On one wall of the Indian restaurant GupShup, which opened in New York’s Gramercy Park neighborhood in mid November, there is a lineup of silver disks. It looks like a design detail in what is overall a very bright, art infused, highly designed space meant to simulate a Bombay mansion but on closer examination, it’s an art installation of 3000 tiffins, the tin containers used to to deliver home cooked lunches to Mumbai office workers by the messenger dabba wallas. It’s a classic reference in what is otherwise a very modern place in both menu and décor. And even in its early, soft opening phase, with unusual dishes mixed with a few traditional ones, judging from the quality of those dishes, it’s already a success.
Dinners start with puchkas (a street food creation of crunchy fried dough) filled with an unexpected addition: smoked salmon on a plate of concentric sauce rings. Most of the dishes that followed were so inventive and delicious that we practically fought over every last scrap, particularly the rack of lamb on a bed of Hyderabad biryani and spare ribs in mango chutney with absinthe soaked micro greens. Even familiar dishes tasted vibrant and new: the spinach dish saag paneer bursting with a bright herb-infused flavor, the lentil dish black dal with layers of rich flavor, even chicken tikka and Delhi butter chicken tasted like new creations, the former with additional spice from smoked tamarind and tender chicken, the latter with a punchy, velvety sauce and similarly moist chicken, something rarely found in this dish. (The one miss was lobster tail in a bland creamy moilee sauce, a dish that didn’t seem to fit in on this menu.)

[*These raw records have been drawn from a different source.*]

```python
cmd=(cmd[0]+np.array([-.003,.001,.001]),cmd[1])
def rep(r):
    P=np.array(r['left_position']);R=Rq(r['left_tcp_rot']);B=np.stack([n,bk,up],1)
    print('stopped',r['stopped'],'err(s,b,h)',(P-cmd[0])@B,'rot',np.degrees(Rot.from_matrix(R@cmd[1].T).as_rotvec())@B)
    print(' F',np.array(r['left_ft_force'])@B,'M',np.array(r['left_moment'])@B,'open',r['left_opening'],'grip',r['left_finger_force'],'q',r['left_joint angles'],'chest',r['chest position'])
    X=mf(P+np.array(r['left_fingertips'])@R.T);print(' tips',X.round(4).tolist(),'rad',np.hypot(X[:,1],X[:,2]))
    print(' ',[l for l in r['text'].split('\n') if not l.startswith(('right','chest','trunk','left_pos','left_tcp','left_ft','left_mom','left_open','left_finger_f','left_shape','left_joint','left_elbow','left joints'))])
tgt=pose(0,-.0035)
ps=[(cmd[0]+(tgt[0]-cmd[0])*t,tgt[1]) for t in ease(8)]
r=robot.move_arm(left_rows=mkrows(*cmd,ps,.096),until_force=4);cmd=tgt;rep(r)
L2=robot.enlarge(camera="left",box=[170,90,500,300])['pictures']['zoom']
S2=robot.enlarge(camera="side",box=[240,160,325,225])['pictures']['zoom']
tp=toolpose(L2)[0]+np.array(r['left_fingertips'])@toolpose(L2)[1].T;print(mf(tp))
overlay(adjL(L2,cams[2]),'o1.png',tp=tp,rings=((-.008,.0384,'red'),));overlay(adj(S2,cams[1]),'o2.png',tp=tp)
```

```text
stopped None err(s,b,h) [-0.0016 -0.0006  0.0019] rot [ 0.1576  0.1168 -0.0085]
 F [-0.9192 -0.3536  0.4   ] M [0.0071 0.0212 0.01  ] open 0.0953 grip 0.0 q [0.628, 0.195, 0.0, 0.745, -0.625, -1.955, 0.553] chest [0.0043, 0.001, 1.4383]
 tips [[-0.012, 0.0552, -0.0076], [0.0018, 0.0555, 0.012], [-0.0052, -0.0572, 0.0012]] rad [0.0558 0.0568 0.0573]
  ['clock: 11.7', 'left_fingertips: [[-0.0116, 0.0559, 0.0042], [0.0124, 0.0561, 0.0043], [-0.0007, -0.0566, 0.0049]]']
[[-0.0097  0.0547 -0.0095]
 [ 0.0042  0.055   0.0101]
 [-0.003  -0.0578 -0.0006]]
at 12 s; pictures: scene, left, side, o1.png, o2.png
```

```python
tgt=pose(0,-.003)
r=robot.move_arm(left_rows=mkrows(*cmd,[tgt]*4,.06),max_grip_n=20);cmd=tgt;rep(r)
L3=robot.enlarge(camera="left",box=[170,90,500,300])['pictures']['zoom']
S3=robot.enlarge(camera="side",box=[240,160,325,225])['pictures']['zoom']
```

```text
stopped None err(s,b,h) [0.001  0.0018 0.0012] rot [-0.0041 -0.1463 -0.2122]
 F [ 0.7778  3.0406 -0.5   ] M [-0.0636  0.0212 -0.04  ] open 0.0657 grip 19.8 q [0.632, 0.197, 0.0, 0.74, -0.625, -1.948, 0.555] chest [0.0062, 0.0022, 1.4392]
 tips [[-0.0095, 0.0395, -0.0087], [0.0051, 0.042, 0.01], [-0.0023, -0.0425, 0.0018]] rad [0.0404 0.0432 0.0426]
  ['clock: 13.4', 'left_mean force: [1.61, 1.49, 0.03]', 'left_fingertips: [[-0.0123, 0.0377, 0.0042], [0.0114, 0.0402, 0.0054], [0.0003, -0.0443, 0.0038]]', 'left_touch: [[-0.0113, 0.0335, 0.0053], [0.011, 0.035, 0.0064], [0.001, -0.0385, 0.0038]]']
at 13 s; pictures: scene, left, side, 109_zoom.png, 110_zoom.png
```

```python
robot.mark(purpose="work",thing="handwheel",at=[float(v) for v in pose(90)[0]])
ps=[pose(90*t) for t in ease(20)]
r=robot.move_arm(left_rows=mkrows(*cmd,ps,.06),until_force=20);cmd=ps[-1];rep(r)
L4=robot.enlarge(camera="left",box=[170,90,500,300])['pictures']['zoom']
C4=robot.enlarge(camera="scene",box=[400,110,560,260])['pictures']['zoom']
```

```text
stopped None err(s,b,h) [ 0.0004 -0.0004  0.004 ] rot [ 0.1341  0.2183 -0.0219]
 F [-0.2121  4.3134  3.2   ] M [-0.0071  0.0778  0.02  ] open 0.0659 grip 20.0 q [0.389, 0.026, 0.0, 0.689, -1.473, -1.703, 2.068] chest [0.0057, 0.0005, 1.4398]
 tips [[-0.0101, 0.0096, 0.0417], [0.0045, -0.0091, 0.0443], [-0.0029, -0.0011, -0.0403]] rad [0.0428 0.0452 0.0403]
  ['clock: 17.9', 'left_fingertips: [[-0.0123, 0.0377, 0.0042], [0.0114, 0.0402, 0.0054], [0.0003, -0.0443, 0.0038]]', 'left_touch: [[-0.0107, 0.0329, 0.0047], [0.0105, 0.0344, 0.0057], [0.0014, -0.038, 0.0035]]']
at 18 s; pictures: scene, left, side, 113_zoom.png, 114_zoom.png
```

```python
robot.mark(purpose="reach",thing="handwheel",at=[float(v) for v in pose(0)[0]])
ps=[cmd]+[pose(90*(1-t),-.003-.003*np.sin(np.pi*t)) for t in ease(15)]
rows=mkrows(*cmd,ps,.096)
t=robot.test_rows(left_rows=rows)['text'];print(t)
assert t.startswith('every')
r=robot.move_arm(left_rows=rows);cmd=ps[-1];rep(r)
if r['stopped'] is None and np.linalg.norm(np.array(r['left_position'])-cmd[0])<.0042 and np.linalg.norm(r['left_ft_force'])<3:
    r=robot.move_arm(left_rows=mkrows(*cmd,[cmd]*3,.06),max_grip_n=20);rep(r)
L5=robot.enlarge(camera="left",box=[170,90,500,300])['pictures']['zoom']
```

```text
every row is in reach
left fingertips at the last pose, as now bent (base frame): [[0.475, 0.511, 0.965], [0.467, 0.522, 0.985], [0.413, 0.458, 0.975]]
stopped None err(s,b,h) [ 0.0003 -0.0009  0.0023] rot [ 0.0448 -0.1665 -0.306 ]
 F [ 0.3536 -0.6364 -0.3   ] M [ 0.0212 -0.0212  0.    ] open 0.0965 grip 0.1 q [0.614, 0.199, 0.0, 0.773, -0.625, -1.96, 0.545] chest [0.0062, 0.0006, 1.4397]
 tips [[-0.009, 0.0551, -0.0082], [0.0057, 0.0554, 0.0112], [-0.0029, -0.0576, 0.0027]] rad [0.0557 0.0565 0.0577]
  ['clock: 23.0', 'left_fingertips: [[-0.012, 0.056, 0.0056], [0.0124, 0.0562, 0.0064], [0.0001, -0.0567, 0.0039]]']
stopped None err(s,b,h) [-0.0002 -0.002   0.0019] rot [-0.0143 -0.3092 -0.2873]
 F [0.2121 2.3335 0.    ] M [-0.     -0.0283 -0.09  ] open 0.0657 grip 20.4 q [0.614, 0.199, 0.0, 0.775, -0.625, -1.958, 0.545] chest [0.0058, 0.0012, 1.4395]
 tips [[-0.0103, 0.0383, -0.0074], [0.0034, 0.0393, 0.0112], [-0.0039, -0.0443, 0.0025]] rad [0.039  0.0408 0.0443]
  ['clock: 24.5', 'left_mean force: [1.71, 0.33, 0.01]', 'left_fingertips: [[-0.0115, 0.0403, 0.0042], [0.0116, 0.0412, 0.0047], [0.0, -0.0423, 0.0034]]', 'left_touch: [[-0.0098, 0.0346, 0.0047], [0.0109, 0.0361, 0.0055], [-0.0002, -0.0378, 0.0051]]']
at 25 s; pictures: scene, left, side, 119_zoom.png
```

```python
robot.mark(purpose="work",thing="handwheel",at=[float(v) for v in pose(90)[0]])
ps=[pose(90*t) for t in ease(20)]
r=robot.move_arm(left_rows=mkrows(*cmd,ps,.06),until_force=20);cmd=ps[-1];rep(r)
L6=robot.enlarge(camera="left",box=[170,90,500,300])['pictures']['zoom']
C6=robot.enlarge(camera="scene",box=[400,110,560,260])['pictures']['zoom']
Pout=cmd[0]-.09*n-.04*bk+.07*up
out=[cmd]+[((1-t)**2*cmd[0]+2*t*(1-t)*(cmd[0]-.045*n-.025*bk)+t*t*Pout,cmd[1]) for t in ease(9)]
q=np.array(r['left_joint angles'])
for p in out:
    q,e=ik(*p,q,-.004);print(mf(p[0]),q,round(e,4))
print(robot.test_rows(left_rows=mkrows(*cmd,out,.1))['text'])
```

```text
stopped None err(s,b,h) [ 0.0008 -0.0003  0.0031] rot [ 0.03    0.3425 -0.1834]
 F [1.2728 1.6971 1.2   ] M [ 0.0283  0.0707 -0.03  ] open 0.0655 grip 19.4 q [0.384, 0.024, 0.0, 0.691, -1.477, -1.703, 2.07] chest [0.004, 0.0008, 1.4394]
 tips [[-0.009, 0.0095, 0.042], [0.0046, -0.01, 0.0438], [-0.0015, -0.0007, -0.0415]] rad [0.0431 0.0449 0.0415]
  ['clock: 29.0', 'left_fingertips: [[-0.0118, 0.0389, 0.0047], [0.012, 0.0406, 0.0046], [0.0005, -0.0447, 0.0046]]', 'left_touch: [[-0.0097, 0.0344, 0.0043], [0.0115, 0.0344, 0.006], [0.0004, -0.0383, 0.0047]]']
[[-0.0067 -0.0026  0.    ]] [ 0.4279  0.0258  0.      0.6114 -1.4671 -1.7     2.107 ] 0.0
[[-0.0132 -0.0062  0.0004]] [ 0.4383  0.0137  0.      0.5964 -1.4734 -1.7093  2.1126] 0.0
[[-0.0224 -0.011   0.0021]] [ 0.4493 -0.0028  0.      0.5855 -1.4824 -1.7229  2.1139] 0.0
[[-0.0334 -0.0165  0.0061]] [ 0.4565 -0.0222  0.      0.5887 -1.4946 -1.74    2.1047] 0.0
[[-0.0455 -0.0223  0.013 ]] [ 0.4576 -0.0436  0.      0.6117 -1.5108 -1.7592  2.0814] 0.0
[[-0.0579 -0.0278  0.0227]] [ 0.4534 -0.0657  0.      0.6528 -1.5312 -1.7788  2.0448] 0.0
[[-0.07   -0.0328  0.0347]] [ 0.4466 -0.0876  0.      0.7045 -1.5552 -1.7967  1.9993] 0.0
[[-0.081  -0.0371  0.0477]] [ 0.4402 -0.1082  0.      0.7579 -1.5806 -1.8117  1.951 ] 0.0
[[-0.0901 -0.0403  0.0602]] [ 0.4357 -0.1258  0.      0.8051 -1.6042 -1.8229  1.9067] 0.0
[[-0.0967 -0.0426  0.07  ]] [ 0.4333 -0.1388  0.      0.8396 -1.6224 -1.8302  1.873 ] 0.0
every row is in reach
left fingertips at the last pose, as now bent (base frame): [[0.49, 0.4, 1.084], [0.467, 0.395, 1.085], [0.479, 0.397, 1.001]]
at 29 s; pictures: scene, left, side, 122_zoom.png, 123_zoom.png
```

The quality didn’t surprise me. I’d experienced the chef Gurpreet Singh‘s food in his former restaurant Indian Accent in New Delhi (which spawned an outpost in recent years in New York.) There, his creative plating and ability to pull every bit of flavor out of an ingredient was dazzling. His creations are no less dazzling here.
Owner Jimmy Rizvi isn’t just aiming for a new addition to the modern Indian restaurant scene, though. “GupShup” means chit-chat or gossip in Hindi,” he says, “and this is something that I’ve been envisioning for years, a place that’s more convivial than what we’re used to seeing in Indian restaurants here. A place that I would go to and bring my friends for drinks, dinner or whatever the mood strikes. ” Within a few weeks that might also include listening to music: Rizvi is planning to add some other features to the bi-level space, notably live music performances on the upper level. Even without that feature, the crowd was larger than Rizvi expected on a Saturday night on a holiday weekend days after opening. That means that even though they accept walk-ins, reservations are essential.